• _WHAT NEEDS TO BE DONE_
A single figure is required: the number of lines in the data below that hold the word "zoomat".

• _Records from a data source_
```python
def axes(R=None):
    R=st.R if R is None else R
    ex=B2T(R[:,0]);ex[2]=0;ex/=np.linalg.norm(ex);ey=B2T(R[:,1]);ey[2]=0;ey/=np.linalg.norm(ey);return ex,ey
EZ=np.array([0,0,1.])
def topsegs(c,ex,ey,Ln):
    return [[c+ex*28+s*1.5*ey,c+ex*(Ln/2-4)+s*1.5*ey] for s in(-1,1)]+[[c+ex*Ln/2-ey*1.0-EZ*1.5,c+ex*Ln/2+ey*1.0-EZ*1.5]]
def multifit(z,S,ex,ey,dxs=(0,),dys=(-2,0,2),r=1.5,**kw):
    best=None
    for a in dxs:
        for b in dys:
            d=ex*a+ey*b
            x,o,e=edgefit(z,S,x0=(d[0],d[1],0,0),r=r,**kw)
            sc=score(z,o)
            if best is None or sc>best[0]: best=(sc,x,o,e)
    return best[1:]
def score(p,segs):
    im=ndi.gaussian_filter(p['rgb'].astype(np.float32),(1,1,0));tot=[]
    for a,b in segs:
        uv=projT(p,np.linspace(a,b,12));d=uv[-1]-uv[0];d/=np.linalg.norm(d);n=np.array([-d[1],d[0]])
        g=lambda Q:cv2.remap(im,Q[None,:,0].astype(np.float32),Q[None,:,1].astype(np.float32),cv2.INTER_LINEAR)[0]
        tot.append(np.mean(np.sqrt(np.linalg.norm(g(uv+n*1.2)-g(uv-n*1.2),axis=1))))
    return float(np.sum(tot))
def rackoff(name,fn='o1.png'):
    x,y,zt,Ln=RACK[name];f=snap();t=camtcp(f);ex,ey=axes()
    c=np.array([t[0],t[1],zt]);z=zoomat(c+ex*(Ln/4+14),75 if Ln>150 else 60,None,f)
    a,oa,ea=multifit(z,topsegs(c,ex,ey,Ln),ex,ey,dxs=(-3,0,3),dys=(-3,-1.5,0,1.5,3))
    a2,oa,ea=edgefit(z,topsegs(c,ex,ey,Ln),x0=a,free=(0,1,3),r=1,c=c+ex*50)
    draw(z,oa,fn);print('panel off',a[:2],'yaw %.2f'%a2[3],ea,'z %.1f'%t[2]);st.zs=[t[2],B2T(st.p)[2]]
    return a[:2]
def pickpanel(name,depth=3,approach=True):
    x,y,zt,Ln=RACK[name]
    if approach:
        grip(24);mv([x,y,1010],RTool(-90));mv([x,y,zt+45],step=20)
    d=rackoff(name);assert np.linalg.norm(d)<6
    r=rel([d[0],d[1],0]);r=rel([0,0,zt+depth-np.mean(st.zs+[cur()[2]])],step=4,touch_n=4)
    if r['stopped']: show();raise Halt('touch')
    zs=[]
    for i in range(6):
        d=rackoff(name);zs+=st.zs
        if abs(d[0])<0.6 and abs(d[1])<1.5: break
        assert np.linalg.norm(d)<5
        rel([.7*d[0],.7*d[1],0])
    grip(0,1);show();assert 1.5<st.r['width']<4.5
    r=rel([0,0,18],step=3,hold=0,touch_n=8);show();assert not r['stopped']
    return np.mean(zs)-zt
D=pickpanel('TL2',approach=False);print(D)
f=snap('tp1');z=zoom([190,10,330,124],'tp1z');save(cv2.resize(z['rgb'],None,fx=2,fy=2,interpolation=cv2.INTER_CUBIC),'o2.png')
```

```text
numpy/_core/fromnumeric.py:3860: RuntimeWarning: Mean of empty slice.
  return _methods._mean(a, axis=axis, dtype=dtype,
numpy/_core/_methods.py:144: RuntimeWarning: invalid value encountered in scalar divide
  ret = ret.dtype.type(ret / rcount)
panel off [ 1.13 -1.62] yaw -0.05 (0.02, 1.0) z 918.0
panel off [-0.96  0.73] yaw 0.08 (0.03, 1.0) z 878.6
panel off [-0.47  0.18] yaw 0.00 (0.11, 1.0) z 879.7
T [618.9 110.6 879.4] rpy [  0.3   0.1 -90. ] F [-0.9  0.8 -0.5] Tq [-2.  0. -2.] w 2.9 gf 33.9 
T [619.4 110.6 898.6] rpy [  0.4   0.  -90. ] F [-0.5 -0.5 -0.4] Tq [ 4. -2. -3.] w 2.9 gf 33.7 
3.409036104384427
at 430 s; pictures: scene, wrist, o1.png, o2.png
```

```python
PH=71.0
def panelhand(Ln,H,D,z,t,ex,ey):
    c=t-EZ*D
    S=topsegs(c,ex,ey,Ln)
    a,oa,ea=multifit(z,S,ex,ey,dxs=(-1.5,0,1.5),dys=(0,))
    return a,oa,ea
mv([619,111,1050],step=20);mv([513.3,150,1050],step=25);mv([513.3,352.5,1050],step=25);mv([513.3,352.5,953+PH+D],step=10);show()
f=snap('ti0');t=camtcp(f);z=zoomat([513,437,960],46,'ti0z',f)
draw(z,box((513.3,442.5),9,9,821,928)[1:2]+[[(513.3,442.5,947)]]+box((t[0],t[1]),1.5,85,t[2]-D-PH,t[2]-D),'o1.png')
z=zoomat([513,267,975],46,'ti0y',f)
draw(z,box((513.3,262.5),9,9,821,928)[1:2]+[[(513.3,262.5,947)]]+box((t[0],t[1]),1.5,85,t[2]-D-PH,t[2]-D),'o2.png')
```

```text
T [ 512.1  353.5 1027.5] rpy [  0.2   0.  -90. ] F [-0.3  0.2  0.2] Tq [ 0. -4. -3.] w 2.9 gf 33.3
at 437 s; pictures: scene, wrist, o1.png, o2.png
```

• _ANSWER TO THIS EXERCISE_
3